Single by B'z

from the album Green
- Released: June 5, 2002
- Genre: Hard rock
- Label: Vermillion Records
- Songwriter(s): Koshi Inaba, Tak Matsumoto
- Producer(s): Tak Matsumoto

B'z singles chronology
| "Gold" (2001) | "Atsuki Kodō no Hate" (2002) | "It's Showtime!!" (2003) |

= Atsuki Kodō no Hate =

"Atsuki Kodō no Hate" (熱き鼓動の果て) is the thirty-third single by B'z, released on June 5, 2002. This song is one of B'z many number-one singles on the Oricon chart. The song was featured in the arcade drumming game Taiko no Tatsujin and also on the Nintendo DS rhythm game Osu! Tatakae! Ouendan.

== Promotion ==
It was used by TV Asahi as the theme song of the TV Asahi Network Sports, Pan Pacific Swimming Yokohama 2002, and WRC World Rally.
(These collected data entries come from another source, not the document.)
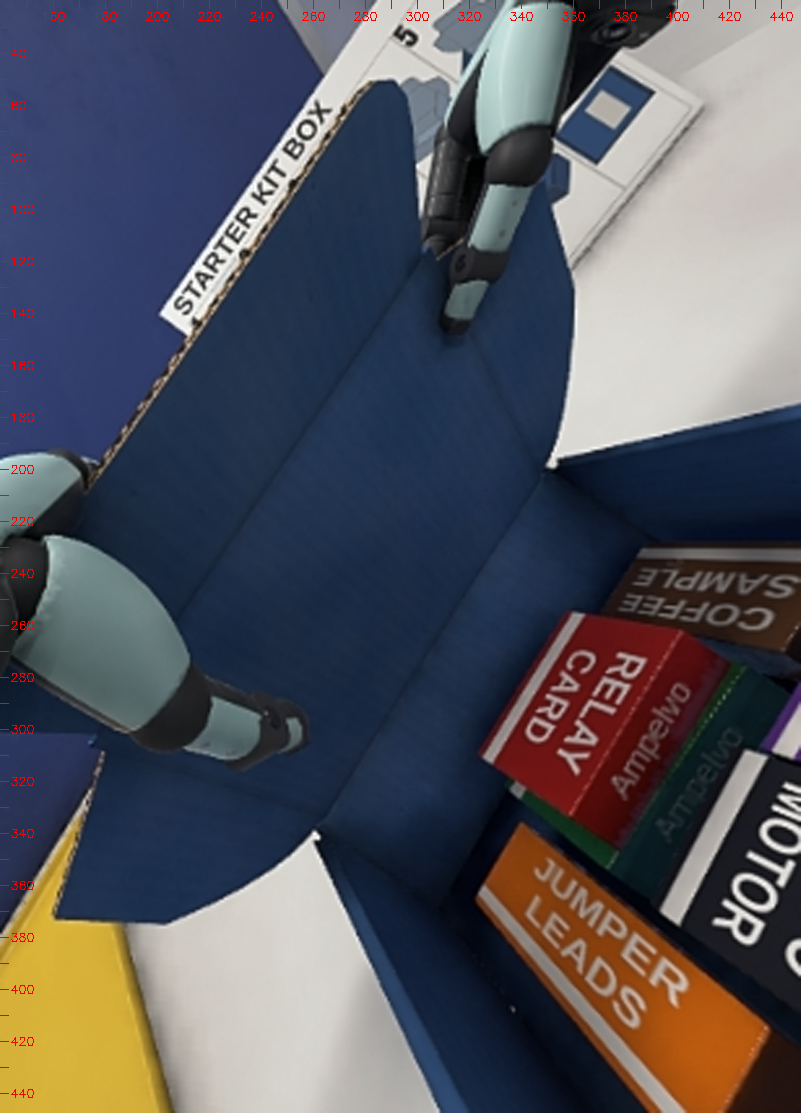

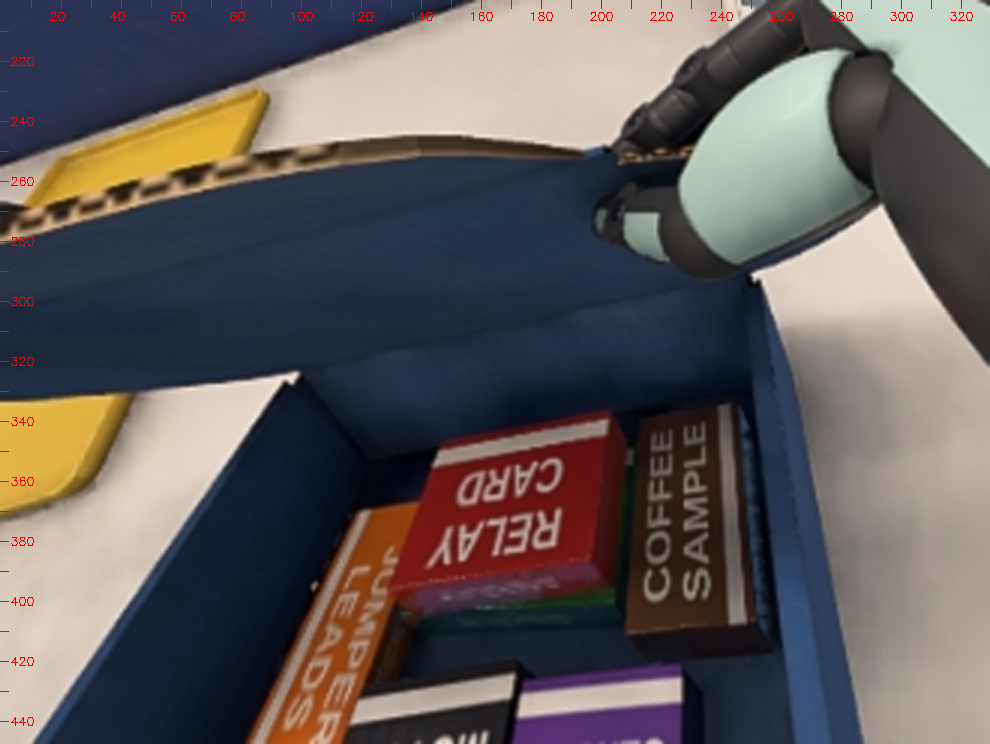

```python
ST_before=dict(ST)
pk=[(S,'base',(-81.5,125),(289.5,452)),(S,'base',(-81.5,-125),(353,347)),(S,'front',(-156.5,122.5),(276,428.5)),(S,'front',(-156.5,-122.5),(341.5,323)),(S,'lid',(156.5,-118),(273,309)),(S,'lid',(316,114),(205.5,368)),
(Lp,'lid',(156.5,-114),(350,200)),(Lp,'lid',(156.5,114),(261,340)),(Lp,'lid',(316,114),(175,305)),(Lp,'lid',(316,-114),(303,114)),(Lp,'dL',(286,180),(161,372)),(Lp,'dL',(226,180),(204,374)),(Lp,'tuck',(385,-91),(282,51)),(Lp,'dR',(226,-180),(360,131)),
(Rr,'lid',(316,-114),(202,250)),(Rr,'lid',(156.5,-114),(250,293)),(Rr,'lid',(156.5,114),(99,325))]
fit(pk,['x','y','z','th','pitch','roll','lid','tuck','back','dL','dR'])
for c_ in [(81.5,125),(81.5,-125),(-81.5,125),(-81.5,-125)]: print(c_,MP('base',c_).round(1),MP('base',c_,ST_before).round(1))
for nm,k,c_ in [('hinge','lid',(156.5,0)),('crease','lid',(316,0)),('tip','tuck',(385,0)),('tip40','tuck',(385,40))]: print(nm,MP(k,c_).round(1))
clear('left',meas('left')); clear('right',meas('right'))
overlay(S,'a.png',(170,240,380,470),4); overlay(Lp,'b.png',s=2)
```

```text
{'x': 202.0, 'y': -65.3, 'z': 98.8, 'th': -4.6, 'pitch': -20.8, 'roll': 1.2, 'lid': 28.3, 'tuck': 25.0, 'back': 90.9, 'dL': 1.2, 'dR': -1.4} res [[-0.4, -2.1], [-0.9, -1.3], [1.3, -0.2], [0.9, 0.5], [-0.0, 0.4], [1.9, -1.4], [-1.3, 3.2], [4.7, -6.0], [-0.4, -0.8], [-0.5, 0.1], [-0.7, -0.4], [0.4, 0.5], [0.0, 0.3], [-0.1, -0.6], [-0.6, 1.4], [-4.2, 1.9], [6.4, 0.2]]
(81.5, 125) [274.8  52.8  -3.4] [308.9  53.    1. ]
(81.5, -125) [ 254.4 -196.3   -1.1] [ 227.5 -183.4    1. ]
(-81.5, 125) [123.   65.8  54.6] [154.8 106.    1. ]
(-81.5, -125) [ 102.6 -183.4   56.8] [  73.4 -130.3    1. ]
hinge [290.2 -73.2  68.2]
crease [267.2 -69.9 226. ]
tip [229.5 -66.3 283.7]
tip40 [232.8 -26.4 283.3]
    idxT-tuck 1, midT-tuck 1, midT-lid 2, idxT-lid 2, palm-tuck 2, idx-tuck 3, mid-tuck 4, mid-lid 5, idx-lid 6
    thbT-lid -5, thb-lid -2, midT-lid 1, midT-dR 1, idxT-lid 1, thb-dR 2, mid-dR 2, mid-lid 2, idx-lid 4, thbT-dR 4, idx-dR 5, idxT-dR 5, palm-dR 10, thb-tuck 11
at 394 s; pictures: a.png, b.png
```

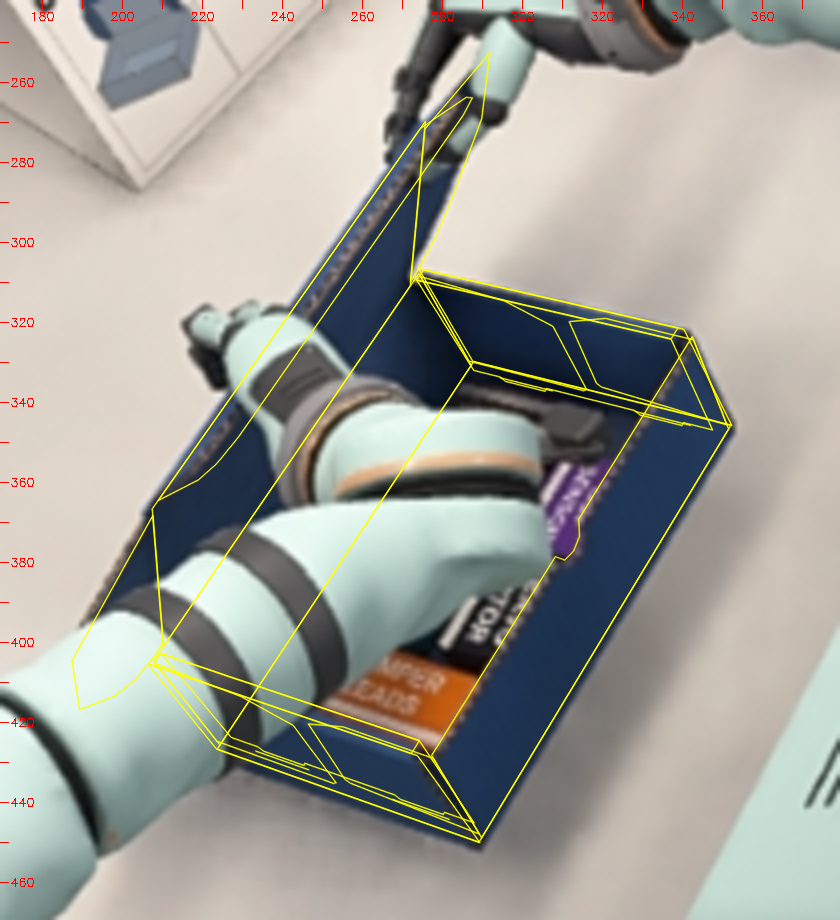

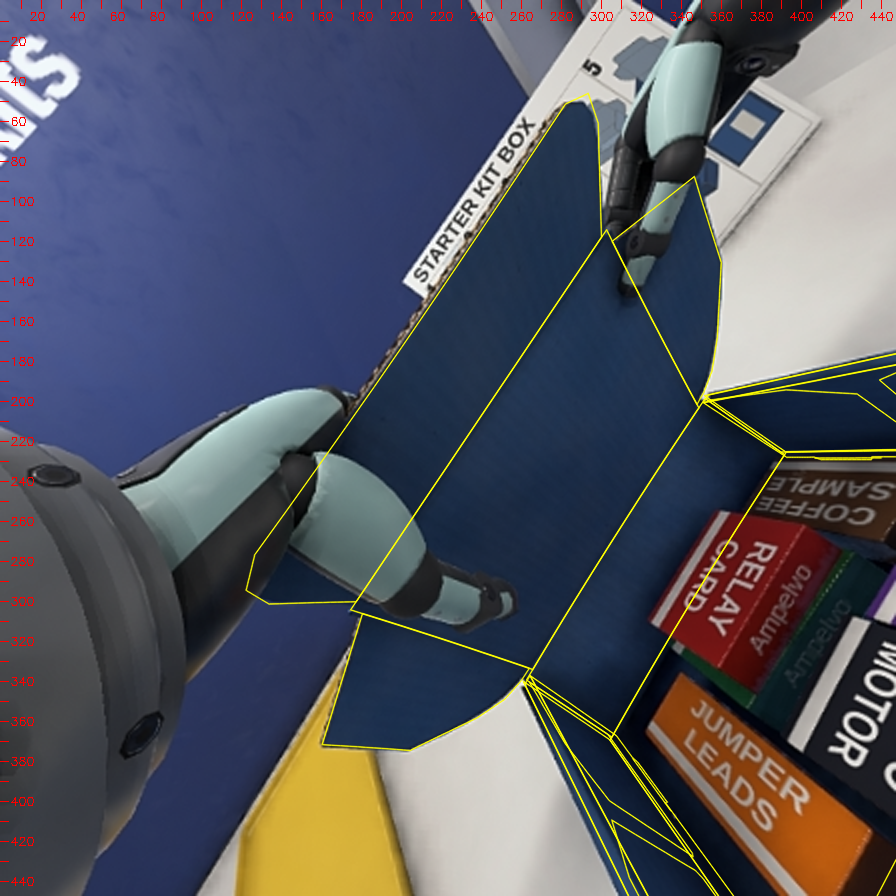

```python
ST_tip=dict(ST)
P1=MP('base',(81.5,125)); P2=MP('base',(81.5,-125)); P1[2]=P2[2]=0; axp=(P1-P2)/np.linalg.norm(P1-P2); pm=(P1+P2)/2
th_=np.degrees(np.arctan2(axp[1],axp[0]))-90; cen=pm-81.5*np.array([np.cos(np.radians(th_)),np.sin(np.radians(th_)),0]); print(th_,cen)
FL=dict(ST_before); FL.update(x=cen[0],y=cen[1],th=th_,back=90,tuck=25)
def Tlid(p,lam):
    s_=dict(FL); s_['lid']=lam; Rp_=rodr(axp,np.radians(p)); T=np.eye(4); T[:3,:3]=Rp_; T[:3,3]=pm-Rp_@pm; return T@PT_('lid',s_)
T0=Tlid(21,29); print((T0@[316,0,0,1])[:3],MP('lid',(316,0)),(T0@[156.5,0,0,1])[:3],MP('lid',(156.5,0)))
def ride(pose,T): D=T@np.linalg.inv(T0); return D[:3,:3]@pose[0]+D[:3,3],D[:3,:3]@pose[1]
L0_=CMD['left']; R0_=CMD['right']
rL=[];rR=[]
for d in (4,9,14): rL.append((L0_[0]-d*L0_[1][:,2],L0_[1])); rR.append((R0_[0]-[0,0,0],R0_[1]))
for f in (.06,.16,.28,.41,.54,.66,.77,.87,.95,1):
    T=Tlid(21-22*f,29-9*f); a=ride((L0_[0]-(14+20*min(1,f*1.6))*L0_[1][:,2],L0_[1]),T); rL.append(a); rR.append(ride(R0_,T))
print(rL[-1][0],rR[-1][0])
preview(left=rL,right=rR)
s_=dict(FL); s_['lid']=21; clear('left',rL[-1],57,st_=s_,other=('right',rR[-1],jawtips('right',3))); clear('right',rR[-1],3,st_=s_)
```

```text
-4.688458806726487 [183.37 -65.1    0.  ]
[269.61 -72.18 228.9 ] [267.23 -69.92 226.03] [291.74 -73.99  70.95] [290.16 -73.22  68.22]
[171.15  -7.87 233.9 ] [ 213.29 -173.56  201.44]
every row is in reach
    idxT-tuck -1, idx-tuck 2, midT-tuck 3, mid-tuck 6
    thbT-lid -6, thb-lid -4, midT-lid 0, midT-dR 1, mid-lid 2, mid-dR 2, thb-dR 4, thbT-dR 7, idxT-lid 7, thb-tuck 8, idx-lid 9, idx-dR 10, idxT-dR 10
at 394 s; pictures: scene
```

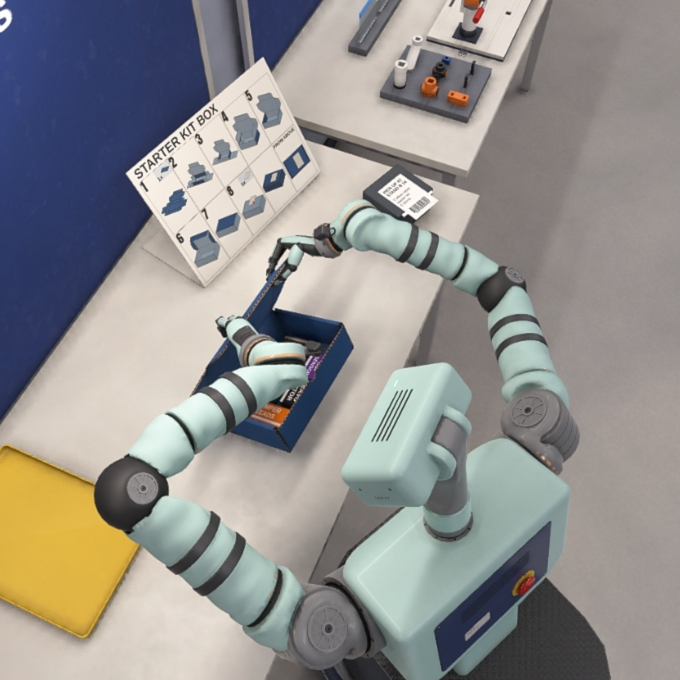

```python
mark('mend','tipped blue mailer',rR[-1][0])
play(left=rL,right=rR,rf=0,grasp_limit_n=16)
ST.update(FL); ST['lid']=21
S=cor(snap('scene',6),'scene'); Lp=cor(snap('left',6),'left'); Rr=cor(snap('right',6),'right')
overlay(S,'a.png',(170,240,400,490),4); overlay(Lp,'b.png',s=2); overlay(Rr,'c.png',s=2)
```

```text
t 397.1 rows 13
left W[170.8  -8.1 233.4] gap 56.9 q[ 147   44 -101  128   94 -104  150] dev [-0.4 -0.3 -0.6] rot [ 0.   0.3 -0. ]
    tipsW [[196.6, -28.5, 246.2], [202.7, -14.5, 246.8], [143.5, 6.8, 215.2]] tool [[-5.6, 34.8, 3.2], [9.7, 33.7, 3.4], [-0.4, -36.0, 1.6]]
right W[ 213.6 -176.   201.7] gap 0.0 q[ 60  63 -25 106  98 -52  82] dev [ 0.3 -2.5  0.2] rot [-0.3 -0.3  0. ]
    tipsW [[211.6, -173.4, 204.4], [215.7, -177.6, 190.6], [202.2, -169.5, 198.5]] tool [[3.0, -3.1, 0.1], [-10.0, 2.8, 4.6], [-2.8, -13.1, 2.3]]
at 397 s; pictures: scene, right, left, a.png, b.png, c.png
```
In Brazil, it was also used by Rede Bandeirantes as the theme song of the FIFA World Cup Qatar 2022, which is played during the tournament.

== Track listing ==
1. "Atsuki Kodō no Hate" (熱き鼓動の果て)
2. "Yoru yo Akenaide" (夜よ明けないで)
3. "Idomeyo Hakanai Konotoki ni" (挑めよ儚いこの時に)

== Personnel ==
- Tak Matsumoto – electric guitar
- Koshi Inaba – lead vocals
- Hideo Yamaki – drums (on track 1)
- Shane Gaalaas – drums (on track 2)
- Akihito Tokunaga – bass guitar (on tracks 1 and 3)
- Billy Sheehan – bass guitar (on track 2)
- Daisuke Ikeda – arrangement

== Certifications ==

| Region | Certification | Certified units/sales |
| Japan (RIAJ) | Platinum | 400,000^{^} |
^{^} Shipments figures based on certification alone.